The Illumina GAIIx Genome Analyzer is based on solid phase amplification followed by SBS of randomly fragmented DNA. The technology involves attachment of a short DNA fragment to a solid surface called a flow cell. The DNA fragments are then PCR amplified to create clusters at a very high-density (>25 million DNA clusters per lane) on the surface of a transparent sequencing flow cell. Amplified fragments representing a cluster are then sequenced and imaged with each reaction step. As the sequencing reaction occurs, fluorescently labeled reversible terminators are added, imaged, and removed allowing for the following sequencing step. The Illumina platform generates a much greater number of reads (~200 million/run, 48GB/run) and at a lower cost, which is approximately a 20-200 fold increase in sequence information over 454 per run which generates ~1 million 400 bp reads per run. However, the key disadvantages are shorter read lengths (36-151mers) and a longer run time (3-14 days) than with the 454. Illumina’s SBS approach provides much higher accuracy (<1.0% error per base).

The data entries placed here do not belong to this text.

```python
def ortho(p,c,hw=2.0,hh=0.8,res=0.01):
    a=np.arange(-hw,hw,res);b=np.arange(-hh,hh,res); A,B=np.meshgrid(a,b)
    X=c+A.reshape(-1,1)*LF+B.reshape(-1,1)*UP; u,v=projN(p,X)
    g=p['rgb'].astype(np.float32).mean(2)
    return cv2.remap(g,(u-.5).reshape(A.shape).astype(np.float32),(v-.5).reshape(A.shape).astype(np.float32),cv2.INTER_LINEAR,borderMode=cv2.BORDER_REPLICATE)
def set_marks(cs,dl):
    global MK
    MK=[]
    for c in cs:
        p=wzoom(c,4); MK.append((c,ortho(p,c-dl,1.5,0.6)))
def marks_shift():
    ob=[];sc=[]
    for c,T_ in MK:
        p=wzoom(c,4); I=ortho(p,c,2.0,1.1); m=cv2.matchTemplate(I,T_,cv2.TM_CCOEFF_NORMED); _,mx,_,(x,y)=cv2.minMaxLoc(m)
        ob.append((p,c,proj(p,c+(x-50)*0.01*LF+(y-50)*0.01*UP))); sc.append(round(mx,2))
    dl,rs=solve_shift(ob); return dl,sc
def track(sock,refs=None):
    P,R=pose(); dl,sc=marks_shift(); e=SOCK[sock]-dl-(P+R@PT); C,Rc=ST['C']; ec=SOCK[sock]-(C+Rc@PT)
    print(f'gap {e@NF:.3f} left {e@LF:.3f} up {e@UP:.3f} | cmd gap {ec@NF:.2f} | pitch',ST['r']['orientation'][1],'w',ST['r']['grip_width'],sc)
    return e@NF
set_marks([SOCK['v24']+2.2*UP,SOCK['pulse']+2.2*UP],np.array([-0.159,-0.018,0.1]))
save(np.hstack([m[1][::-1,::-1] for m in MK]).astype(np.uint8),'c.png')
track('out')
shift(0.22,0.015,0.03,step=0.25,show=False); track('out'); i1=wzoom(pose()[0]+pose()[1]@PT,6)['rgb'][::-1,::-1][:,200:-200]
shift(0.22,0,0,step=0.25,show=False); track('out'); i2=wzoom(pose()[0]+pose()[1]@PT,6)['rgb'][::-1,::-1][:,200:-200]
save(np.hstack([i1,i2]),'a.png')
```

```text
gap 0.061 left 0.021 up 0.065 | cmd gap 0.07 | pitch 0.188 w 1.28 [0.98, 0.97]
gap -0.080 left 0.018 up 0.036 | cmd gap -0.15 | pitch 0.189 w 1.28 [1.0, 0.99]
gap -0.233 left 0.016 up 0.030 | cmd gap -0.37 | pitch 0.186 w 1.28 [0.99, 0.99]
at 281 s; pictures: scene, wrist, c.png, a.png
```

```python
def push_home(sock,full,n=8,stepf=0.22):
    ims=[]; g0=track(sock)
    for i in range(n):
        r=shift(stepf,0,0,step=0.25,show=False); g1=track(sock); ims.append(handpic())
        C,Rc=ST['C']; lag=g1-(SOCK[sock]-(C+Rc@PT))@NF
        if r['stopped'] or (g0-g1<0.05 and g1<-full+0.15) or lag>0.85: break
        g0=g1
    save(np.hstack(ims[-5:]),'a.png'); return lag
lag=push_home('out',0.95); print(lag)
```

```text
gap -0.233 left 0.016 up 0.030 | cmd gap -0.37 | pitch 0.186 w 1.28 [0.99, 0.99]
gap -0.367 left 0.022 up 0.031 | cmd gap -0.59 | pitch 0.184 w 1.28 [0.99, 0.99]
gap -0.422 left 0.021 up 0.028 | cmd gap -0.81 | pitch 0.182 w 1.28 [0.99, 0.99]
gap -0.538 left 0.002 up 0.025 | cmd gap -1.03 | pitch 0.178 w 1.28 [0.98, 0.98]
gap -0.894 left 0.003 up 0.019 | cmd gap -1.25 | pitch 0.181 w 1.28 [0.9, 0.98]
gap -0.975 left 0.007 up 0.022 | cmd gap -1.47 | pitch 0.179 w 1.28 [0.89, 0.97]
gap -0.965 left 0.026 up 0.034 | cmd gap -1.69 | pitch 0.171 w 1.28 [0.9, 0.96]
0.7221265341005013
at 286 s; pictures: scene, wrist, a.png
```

The appropriate choice of instrument and experimental approach will be determined by the investigators in consultation with staff from the Functional Genomics, Biometrics, and Bioinformatics Shared Resources, who will be engaged in all stages of experimental design, data acquisition, processing and analysis. In general, both the Illumina and SOLiD platforms are ideal for RNA-Seq, ChIP-Seq and methylC(BS)-Seq applications, due to their ability to generate millions of short reads per run. While the 454 platform generates longer reads (~400 nt), the key advantage of the Illumina platform is that it is capable of generating up to 200-fold more sequence data for 1/2 to 1/3 of the 454 cost. The Roche/454 FLX pyrosequencing system uses massively parallel sequencing-by-synthesis (SBS) technology. As noted above, the main advantage of this technology is the ability to generate longer reads (~400 nt) than the Illumina and SOLiD and platforms, which is useful for DNA methylation analysis, resequencing, and genomic sequencing applications. Thus selection of the appropriate approach will be determined on a case-by-case basis.
Raw data from the sequence analysis will be pre-processed to ensure quality control and transferred to the Bioinformatics Shared Resource for detailed analysis (including functional analysis) to elucidate the underlying biological processes giving rise to the observed data. Processed data will also be stored on one terabyte external hard drives provided to the investigators.